When patching what’s the difference between arguments -p0 and -p1

patch

What's the difference between patch -p0 and patch -p1?

Is there any difference at all?

Best Answer

The most common way to create a patch is to run the diff command or some version control's built-in diff-like command. Sometimes, you're just comparing two files, and you run diff like this:

diff -u version_by_alice.txt version_by_bob.txt >alice_to_bob.patch

Then you get a patch that contains changes for one file and doesn't contain a file name at all. When you apply that patch, you need to specify which file you want to apply it to:

patch <alice_to_bob.patch version2_by_alice.txt

Often, you're comparing two versions of a whole multi-file project contained in a directory. A typical invocation of diff looks like this:

diff -ru old_version new_version >some.patch

Then the patch contains file names, given in header lines like diff -ru old_version/dir/file new_version/dir/file. You need to tell patch to strip the prefix (old_version or new_version) from the file name. That's what -p1 means: strip one level of directory.
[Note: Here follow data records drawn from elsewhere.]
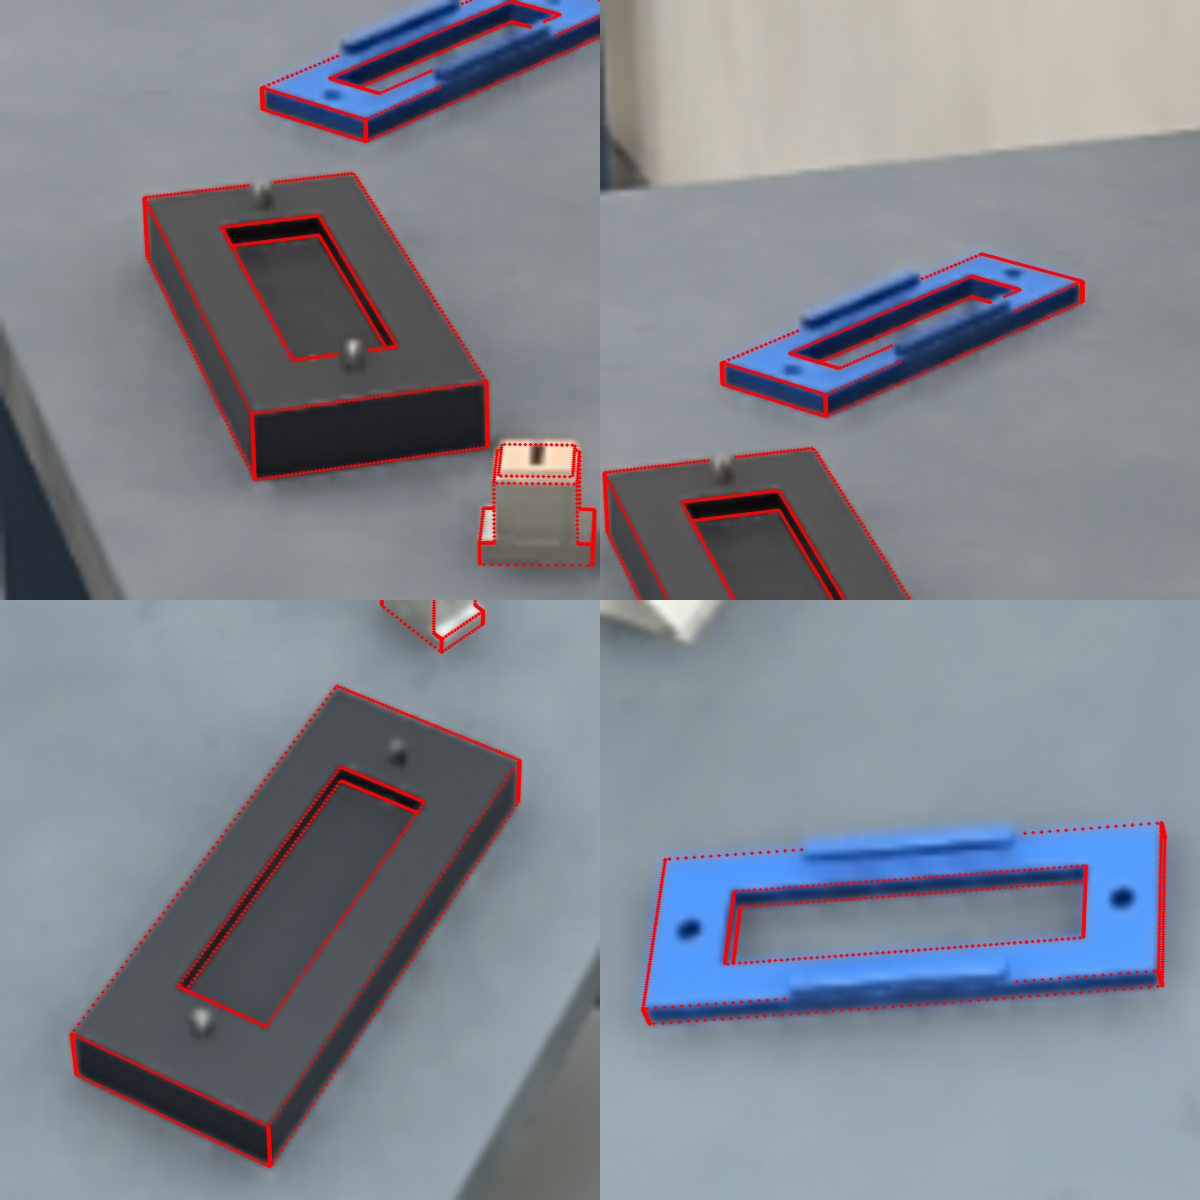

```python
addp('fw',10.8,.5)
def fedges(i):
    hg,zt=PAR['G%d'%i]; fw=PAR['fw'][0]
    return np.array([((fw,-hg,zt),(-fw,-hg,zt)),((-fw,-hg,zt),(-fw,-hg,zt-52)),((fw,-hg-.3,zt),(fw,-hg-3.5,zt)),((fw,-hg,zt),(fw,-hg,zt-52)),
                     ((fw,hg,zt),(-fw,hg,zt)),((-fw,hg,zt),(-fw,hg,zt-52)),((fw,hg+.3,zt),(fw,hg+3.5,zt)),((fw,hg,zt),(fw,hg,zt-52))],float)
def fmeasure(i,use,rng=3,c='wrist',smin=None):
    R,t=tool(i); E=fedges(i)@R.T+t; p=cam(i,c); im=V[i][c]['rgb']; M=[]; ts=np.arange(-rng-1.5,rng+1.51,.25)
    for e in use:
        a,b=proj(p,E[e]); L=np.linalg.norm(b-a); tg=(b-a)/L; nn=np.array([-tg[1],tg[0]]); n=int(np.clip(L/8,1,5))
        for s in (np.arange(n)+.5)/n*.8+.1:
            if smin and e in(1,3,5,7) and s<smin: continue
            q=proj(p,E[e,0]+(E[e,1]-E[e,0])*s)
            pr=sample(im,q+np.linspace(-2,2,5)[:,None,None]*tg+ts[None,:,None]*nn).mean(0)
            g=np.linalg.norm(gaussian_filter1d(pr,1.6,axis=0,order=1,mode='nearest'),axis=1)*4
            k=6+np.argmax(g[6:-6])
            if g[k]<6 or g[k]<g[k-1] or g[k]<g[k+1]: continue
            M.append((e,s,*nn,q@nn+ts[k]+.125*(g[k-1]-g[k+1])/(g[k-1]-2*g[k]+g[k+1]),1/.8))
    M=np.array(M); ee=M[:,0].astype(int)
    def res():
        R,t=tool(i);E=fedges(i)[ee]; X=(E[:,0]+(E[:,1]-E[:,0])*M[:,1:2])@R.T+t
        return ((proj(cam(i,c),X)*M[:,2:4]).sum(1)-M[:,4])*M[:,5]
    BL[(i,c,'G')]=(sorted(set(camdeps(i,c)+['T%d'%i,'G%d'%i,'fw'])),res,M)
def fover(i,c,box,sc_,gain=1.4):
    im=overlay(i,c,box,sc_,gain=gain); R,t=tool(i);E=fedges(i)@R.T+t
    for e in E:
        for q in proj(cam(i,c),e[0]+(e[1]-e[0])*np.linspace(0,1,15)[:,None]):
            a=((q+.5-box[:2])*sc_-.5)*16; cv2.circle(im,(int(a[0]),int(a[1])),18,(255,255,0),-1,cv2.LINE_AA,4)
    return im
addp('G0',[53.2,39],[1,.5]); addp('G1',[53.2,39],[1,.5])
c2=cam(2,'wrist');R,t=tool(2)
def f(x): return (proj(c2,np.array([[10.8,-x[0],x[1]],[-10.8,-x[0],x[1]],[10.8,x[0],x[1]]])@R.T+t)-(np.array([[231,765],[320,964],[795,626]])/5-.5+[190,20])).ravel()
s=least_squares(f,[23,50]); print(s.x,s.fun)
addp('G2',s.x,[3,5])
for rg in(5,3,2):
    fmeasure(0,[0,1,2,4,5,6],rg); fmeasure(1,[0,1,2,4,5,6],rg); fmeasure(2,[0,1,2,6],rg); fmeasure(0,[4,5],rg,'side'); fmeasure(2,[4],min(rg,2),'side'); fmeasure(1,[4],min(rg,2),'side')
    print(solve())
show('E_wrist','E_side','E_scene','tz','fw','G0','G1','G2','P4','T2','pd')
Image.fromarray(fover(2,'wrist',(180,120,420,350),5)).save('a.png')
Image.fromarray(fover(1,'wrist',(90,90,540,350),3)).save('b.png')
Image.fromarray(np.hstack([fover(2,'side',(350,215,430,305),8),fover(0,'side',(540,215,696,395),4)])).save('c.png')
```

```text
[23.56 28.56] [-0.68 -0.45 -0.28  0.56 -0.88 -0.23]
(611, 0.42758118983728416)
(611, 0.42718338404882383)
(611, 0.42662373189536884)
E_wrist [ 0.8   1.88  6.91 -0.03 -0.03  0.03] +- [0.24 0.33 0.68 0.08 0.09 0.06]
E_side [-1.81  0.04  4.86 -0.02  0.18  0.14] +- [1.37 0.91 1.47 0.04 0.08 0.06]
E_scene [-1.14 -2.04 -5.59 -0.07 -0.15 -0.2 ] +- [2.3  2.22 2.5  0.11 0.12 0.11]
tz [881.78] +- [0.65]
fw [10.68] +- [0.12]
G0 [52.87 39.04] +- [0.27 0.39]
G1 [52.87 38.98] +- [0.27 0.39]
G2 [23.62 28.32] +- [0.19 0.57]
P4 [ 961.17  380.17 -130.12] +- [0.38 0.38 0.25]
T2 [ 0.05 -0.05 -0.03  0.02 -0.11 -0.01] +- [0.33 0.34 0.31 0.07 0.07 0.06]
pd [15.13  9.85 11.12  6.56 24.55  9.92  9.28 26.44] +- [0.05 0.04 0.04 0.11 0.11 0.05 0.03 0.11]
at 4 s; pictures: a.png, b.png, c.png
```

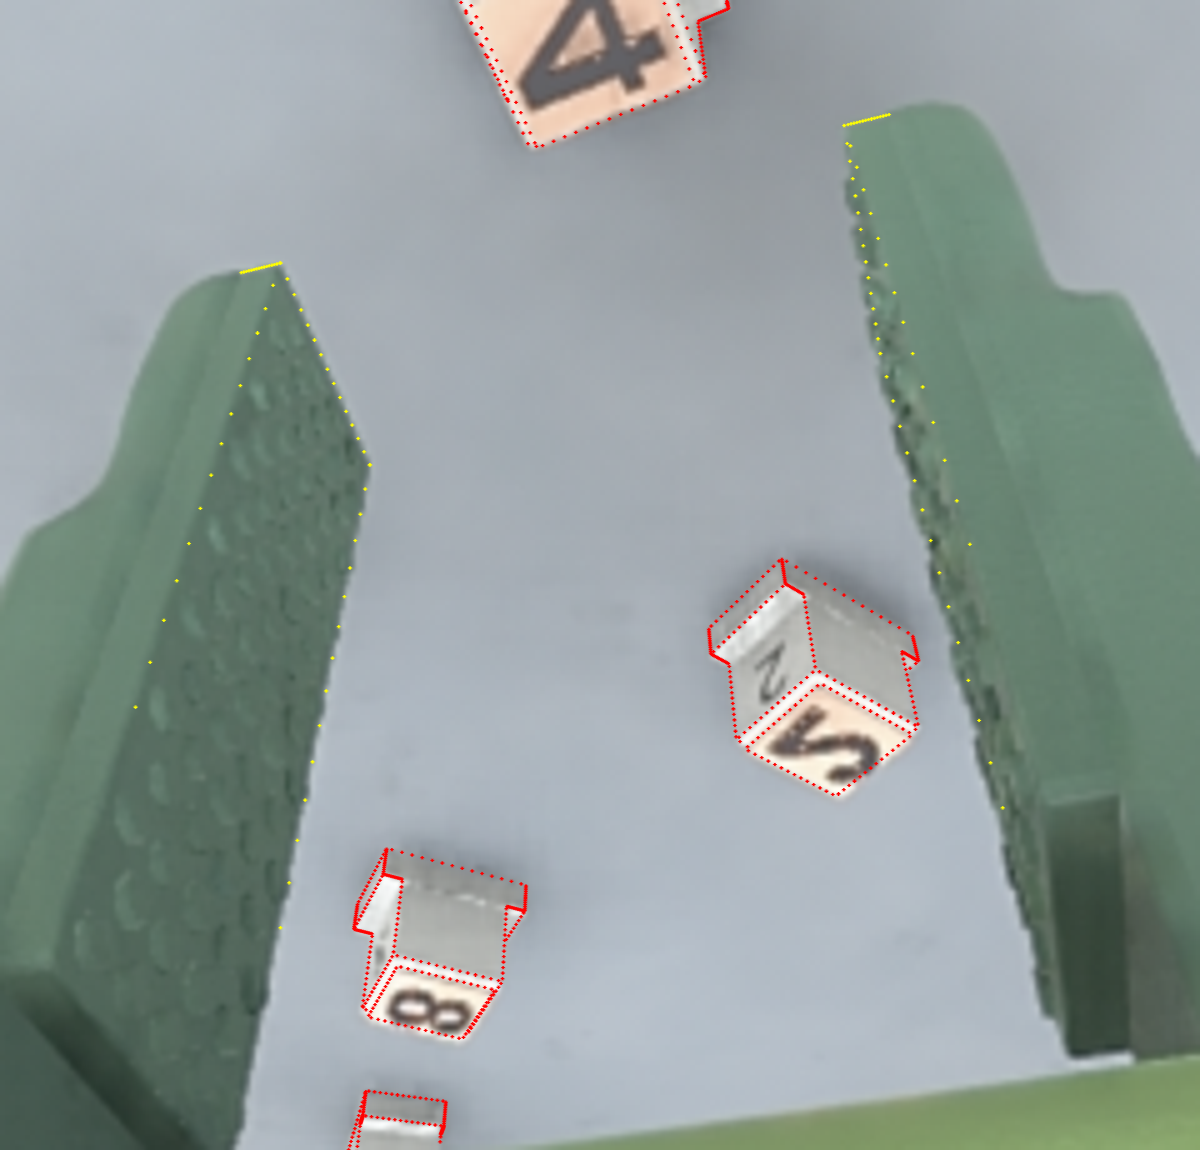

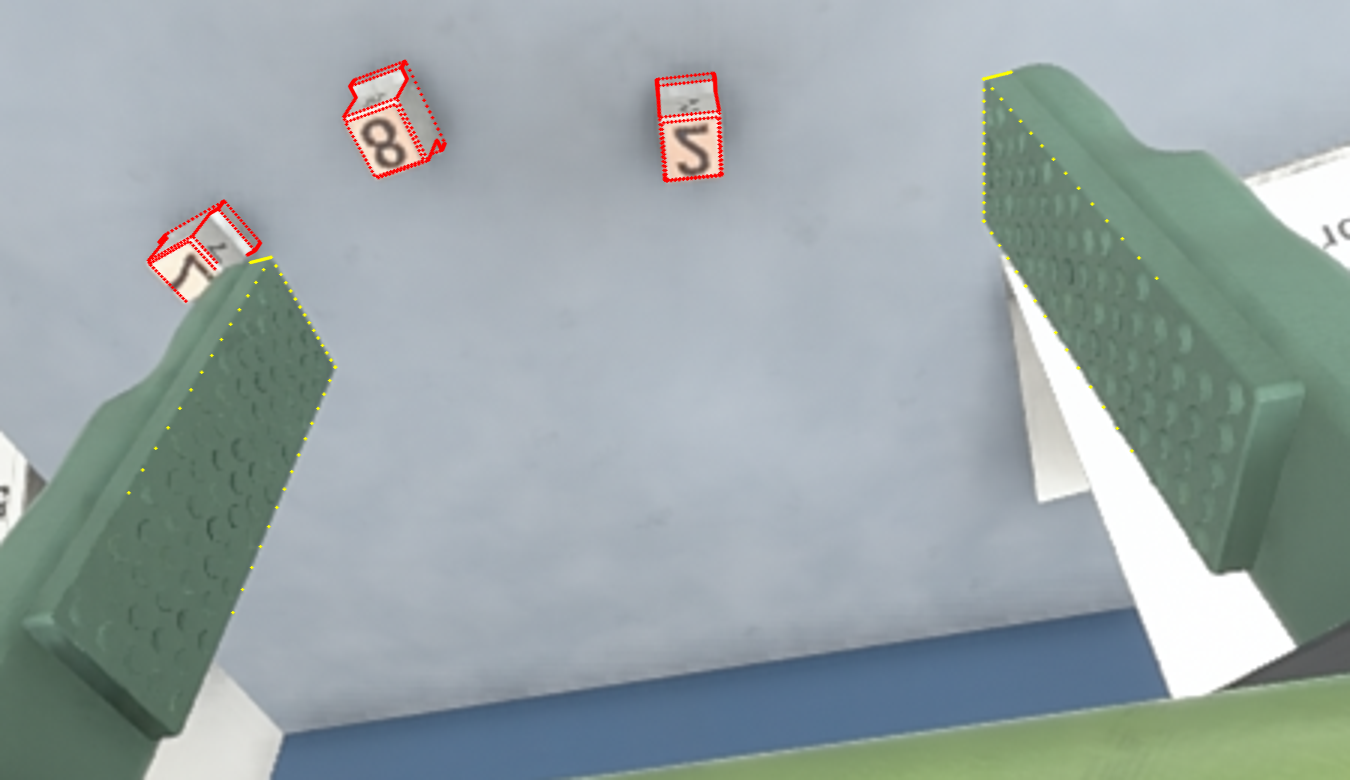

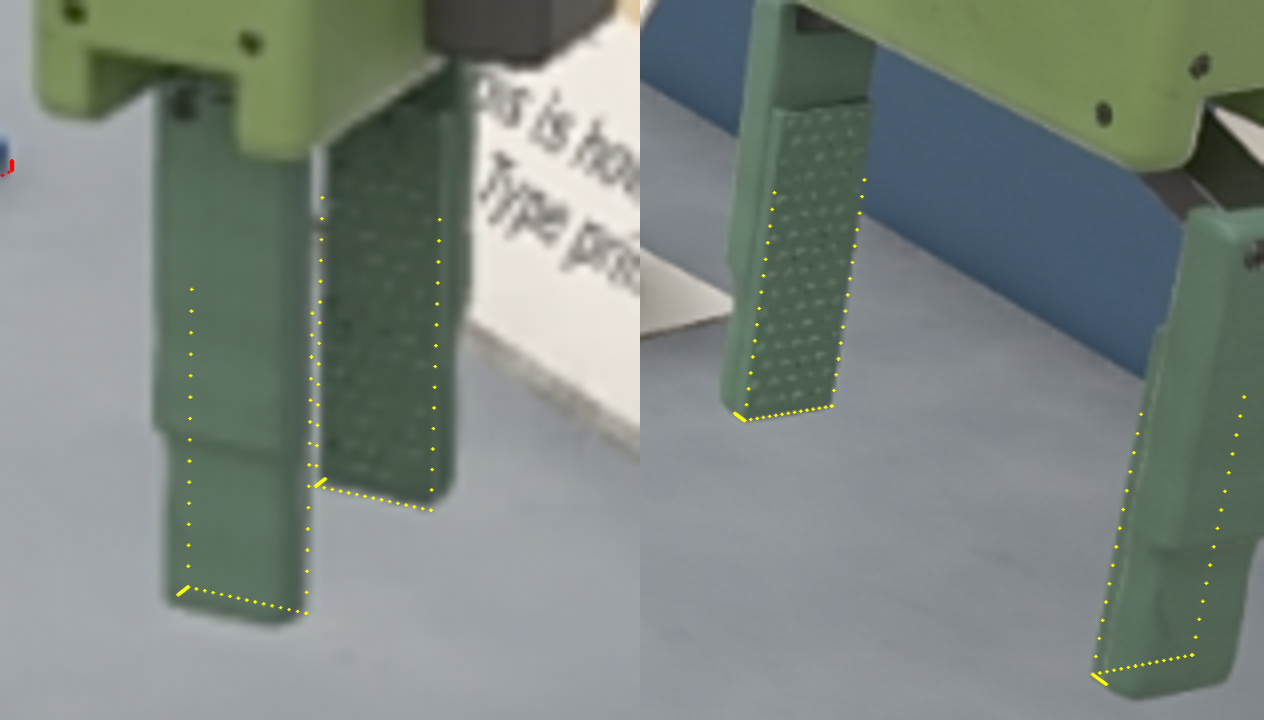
Sometimes, the header lines in the patch contain the file name directly with no lead-up. This is common with version control systems; for example cvs diff produces header lines that look like diff -r1.42 foo. Then there is no prefix to strip, so you must specify -p0.

In the special case when there are no subdirectories in the trees that you're comparing, no -p option is necessary: patch will discard all the directory part of the file names. But most of the time, you do need either -p0 or -p1, depending on how the patch was produced.